1. Aux termes de l'article R. 222-1 du code de justice administrative : « Les présidents de tribunal administratif (…) les présidents de formation de jugement des tribunaux (…) peuvent, par ordonnance : /(…)/ 4º Rejeter les requêtes manifestement irrecevables, lorsque la juridiction n'est pas tenue d'inviter leur auteur à les régulariser ou qu'elles n'ont pas été régularisées à l'expiration du délai imparti par une demande en ce sens (…) ». Aux termes de l’article R. 412-1 du même code : « La requête doit, à peine d'irrecevabilité, être accompagnée, sauf impossibilité justifiée, de l'acte attaqué ou, dans le cas mentionné à l'article R. 421-2, de la pièce justifiant de la date de dépôt de la réclamation. (...) » Aux termes de l’article R. 421-1 du même code : « La juridiction ne peut être saisie que par voie de recours formé contre une décision, et ce, dans les deux mois à partir de la notification ou de la publication de la décision attaquée. Lorsque la requête tend au paiement d'une somme d'argent, elle n'est recevable qu'après l'intervention de la décision prise par l'administration sur une demande préalablement formée devant elle. ». Aux termes de l’article R. 611-8-6 du même code : « Les parties sont réputées avoir reçu la communication ou la notification à la date de première consultation du document qui leur a été adressé par voie électronique, certifiée par l'accusé de réception délivré par l'application informatique, ou, à défaut de consultation dans un délai de deux jours ouvrés à compter de la date de mise à disposition du document dans l'application, à l'issue de ce délai. Sauf demande contraire de leur part, les parties sont alertées de toute nouvelle communication ou notification par un message électronique envoyé à l'adresse choisie par elles. (…) ».
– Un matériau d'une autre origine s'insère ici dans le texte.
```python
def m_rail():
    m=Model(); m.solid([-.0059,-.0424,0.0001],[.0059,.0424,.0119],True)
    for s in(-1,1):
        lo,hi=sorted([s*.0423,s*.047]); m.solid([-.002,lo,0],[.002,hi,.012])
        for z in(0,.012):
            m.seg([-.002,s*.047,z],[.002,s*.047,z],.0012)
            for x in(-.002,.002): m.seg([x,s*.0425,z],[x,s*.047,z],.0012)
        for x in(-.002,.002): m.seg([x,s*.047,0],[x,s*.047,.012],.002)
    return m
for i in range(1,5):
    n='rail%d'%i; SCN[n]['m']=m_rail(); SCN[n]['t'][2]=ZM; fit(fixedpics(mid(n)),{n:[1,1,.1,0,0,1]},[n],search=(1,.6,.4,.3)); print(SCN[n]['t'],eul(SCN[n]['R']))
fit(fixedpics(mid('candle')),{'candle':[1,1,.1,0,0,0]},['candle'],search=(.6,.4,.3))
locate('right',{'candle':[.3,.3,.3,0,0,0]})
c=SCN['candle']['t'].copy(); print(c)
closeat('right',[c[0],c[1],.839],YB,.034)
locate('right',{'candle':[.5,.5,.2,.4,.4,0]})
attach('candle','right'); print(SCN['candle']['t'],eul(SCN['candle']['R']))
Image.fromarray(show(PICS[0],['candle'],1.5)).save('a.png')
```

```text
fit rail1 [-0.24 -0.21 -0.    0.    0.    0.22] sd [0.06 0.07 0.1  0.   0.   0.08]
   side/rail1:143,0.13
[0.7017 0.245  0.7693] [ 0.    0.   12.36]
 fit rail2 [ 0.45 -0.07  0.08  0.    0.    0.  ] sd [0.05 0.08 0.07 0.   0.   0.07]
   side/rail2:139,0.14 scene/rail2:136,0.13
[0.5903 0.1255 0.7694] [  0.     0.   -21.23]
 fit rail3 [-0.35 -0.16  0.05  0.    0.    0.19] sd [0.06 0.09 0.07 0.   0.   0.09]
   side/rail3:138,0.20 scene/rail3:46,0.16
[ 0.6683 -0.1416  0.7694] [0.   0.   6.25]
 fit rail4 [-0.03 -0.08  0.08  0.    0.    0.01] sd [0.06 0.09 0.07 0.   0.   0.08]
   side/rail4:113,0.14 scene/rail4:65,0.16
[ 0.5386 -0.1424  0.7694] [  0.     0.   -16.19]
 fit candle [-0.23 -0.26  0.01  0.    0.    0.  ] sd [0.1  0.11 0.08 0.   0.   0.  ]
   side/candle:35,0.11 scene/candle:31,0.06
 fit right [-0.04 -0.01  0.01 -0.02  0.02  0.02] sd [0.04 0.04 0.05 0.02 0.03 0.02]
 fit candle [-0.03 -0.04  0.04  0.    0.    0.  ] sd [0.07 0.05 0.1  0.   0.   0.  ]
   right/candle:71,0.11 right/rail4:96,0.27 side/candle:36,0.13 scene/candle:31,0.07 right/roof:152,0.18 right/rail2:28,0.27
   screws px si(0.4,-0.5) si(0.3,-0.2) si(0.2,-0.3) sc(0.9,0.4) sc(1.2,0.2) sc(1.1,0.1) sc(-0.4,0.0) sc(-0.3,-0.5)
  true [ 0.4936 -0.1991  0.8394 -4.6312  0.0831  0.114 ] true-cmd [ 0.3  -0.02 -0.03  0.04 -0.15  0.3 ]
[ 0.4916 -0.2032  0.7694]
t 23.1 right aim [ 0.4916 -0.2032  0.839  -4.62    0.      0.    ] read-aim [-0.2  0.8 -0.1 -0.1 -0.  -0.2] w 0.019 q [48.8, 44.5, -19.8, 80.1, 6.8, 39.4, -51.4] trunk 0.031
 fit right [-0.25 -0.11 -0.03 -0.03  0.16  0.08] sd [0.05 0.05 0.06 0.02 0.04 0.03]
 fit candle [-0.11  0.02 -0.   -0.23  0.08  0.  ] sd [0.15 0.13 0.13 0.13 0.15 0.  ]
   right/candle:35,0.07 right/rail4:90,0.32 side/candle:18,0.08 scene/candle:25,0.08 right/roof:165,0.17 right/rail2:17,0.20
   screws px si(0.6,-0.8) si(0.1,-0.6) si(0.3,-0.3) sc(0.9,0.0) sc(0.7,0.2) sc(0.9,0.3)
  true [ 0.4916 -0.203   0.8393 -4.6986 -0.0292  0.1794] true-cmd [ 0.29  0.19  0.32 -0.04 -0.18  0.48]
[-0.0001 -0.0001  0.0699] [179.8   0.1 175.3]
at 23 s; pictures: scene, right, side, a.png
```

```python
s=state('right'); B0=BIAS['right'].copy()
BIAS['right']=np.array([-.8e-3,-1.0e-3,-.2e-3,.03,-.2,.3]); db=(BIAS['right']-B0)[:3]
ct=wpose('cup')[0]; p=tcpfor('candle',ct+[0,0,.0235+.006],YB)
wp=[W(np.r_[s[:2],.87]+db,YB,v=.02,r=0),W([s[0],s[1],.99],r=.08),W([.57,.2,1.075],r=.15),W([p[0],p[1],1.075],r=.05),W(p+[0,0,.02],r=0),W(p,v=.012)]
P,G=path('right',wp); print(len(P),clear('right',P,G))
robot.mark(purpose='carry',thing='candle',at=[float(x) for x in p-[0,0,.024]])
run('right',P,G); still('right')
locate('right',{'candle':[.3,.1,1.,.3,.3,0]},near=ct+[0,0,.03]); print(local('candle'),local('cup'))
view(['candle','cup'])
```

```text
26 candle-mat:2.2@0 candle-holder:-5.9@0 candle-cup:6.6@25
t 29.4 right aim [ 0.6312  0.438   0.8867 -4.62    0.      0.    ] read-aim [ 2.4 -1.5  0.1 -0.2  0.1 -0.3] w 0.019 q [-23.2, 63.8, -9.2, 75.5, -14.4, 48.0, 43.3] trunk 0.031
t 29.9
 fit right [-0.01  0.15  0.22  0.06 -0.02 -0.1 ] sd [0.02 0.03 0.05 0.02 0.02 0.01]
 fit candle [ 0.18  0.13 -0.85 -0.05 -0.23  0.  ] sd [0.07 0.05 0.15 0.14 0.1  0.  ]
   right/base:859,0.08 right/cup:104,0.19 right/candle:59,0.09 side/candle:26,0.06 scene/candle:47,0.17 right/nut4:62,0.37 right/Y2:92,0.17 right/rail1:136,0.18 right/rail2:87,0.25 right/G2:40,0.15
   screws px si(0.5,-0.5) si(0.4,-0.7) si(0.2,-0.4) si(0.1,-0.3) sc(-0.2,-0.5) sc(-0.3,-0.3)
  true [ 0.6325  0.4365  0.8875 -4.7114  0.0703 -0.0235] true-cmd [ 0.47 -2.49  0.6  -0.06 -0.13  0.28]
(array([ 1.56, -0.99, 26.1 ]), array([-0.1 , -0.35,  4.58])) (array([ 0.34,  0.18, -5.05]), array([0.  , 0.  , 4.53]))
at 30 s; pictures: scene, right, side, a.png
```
2. Il ressort des pièces du dossier que la demande de régularisation de sa requête adressée à M. A... par le greffe du tribunal administratif le 6 janvier 2026 par le biais de l’application Télérecours lui demandant de produire la décision attaquée a été consultée le 12 janvier 2026 et a été suivie de la production de pièces complémentaires. Toutefois, aucune de ces pièces ne constitue la décision attaquée. Il suit de là que le requérant, qui n’a pas produit la décision attaquée ou n’a pas justifié de l’impossibilité de la produire dans le délai de quinze jours mentionnés dans la demande, n’a pas régularisé sa requête. Il suit de là que celle-ci est manifestement irrecevable. Elle doit, dès lors, être rejetée.

O R D O N N E :

Article 1er : La requête de M. A... est rejetée.

Article 2 : La présente ordonnance sera notifiée à M. B... A....

Fait à Paris, le 11 février 2026.

La vice-présidente de la 5ème section,




S. Aubert

La République mande et ordonne à tous commissaires de justice à ce requis, en ce qui concerne les voies de droit commun contre les parties privées, de pourvoir à l'exécution de la présente ordonnance.